Novels don’t make it onto the shelves without strong protagonists. But a protagonist’s strength is not always evident to the character, which is why truly skilled writers select their secondary characters carefully. Kathryn Craft soars with her secondary choices. Penny’s best friend Angela has Cystic Fibrosis. A woman frustrated because she may never dance again befriends a woman who struggles daily to live. Now that’s character dynamics.

“So how old are you?”

“Five months past the expiration date stamped on my butt.” She looked at me with a mischievous smile. “I’m twenty-eight.”

Her punch line sobered me: we were the same age. […] With what I knew of CF, Angela could be near the end of her life.

The counterpoint of this duo’s struggle for their individual ideas of life, is at the center of this novel’s composition and one reason The Art of Falling keeps the reader hooked.

Angela isn’t alone in nudging Penny into awakening. All the secondary characters take a shot. They push into and crack the walls she puts up until she has no other choice than to let the festering emotions out, as she does with her mother.

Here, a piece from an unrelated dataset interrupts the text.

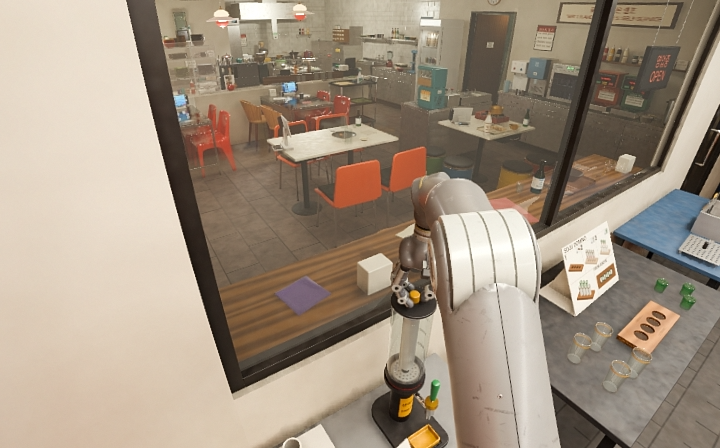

“Because YOU-ARE-FAT!” I want to smack her with this proclamation and all of its implications: that I no longer could witness this long slow death. That she should care more about herself. That she’d been a crappy role model and an embarrassment. That I hated my body because I feared its similarities to hers.

There are many interactions like this where Penny is maneuvered into self-realization. Each one of these moments is crucial to her evolution, and the order in which they unfold has an inevitable flow. However, sometimes her self-awareness was so insightful it prevented me from worrying about her. I don’t believe I ever considered she might fail.

Perhaps it appeared to the others that riding up front by Dimitri’s side gave me an unfair advantage. An added layer of job security. And it was a more comfortable ride, while it lasted. But didn’t they know the survivors in a plane wreck are usually found near the tail? 

On the other hand, to be a dancer demands a level of awareness that escapes the average person. Every second a dancer is in motion, they must simultaneously know exactly what their body is doing, and be capable of escaping the technical aspects so they can embrace the complexity of emotion the dance was designed to illuminate.

This ability to express the inexpressible through the slightest movement of the body is why we are drawn to Dance. It is also another reason The Art of Falling is a compelling read. Kathryn Craft has found a way to transfer her talent as a dancer to the page. Doing so, she is able to communicate the essence of what would normally be unexplainable with a powerful beauty.

A wisp of memory, a trace of the movement I had loved, that imagined kiss: something hibernating in the darkness within me awoke and reached tentatively for the sun. The fierce beauty of it stilled my step. 

The Art of Falling, a story of the dance we know as life.